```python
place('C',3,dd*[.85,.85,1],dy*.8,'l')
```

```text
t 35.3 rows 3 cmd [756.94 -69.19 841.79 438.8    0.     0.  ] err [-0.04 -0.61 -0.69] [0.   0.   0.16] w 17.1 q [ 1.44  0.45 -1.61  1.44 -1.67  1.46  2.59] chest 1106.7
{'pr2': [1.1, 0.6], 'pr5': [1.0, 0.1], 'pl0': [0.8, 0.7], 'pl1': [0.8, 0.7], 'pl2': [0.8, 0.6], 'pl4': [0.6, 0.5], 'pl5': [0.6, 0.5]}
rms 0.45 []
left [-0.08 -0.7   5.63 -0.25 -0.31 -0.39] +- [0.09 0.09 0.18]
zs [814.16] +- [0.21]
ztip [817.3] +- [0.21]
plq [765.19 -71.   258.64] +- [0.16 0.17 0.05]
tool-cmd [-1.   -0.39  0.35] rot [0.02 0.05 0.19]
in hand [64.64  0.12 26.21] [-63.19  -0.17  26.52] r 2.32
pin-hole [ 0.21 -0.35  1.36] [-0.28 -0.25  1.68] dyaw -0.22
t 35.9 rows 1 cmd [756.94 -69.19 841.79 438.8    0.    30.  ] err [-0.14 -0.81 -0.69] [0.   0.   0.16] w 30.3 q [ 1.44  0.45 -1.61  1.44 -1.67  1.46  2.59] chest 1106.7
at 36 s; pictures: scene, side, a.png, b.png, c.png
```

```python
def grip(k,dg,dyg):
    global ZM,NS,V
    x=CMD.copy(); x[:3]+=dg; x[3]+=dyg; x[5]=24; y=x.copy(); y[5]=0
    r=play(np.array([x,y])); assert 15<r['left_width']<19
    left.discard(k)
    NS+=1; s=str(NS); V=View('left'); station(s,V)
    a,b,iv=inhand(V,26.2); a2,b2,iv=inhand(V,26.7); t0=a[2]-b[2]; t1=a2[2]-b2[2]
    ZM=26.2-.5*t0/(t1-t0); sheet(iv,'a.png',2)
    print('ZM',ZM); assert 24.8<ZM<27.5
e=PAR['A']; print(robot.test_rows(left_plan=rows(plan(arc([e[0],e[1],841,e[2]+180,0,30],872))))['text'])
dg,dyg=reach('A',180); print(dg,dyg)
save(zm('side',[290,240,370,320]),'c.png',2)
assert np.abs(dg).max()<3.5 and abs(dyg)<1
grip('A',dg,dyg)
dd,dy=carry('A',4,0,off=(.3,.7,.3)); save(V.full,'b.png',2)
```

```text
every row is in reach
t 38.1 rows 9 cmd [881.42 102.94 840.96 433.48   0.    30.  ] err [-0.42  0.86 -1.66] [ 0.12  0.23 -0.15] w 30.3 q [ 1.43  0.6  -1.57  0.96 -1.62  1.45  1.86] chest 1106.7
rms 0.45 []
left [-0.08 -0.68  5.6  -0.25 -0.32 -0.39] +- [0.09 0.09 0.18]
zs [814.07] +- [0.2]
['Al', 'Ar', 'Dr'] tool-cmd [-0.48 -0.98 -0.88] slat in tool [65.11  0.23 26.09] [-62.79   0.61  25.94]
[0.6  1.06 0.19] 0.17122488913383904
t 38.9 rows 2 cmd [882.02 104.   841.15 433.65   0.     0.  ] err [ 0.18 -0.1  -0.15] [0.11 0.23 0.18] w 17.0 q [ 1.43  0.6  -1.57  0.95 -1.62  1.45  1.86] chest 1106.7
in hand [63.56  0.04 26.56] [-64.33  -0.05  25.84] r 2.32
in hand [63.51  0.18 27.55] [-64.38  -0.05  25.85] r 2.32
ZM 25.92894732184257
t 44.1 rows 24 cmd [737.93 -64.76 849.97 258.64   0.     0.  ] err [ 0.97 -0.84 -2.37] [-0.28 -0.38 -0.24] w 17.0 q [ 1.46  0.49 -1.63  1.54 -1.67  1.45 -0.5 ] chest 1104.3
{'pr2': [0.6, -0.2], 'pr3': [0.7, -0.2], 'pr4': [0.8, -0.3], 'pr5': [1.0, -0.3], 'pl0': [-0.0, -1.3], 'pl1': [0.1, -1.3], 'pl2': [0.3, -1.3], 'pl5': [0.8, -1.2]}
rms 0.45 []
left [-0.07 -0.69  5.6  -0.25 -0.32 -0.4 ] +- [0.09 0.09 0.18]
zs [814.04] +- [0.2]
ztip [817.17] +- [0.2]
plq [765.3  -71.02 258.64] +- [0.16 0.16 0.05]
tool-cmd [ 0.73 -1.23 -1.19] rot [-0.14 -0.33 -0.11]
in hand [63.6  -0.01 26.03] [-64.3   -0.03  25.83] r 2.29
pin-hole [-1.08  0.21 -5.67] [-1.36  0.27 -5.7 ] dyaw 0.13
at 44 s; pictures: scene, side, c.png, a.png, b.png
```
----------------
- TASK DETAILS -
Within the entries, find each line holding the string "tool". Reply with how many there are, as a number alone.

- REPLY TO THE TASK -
3